Just here I may emphasize another result of the last few dream analyses. The dream often appears ambiguous; not only may several wish-fulfilments, as the examples show, be united in it, but one meaning or one wish-fulfilment may also conceal another, until at the bottom one comes upon the fulfilment of a wish from the earliest period of childhood; and here too, it may be questioned whether “often” in this sentence may not more correctly be replaced by “regularly.”
(_c_) _Somatic Sources of Dreams_
If the attempt be made to interest the cultured layman in the problems of dreaming, and if, with this end in view, he be asked the question from what source dreams originate according to his opinion, it is generally found that the person thus interrogated thinks himself in assured possession of a part of the solution.
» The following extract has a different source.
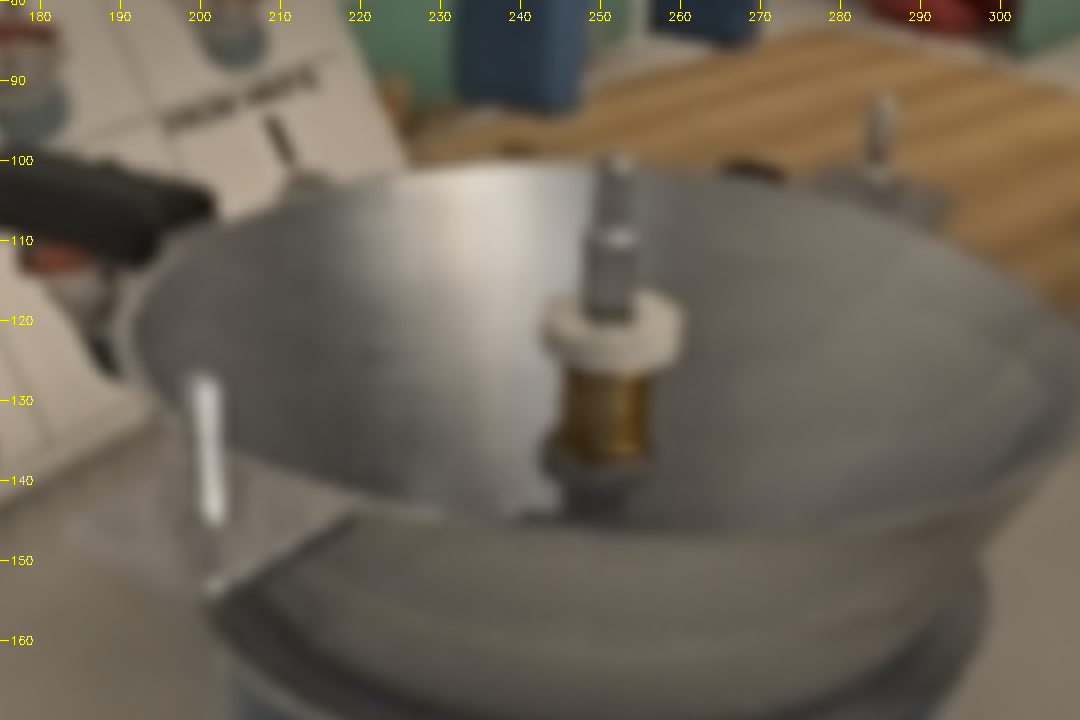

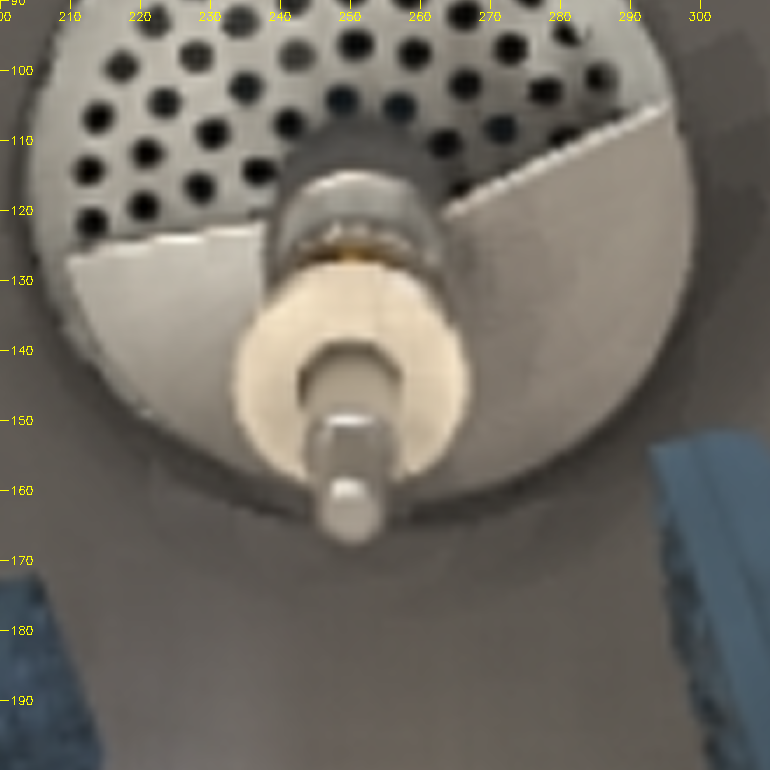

He immediately thinks of the influence which a disturbed or impeded digestion (“Dreams come from the stomach”), accidental bodily position, and little occurrences during sleep, exercise upon the formation of dreams, and he seems not to suspect that even after the consideration of all these factors there still remains something unexplained.
We have explained at length in the introductory chapter (p. 16), what a rôle in the formation of dreams the scientific literature credits to the account of somatic exciting sources, so that we need here only recall the results of this investigation. We have seen that three kinds of somatic exciting sources are distinguished, objective sensory stimuli which proceed from external objects, the inner states of excitation of the sensory organs having only a subjective basis, and the bodily stimuli which originate internally; and we have noticed the inclination on the part of the authors to force the psychic sources of the dream into the background or to disregard them altogether in favour of these somatic sources of stimulation (p. 32).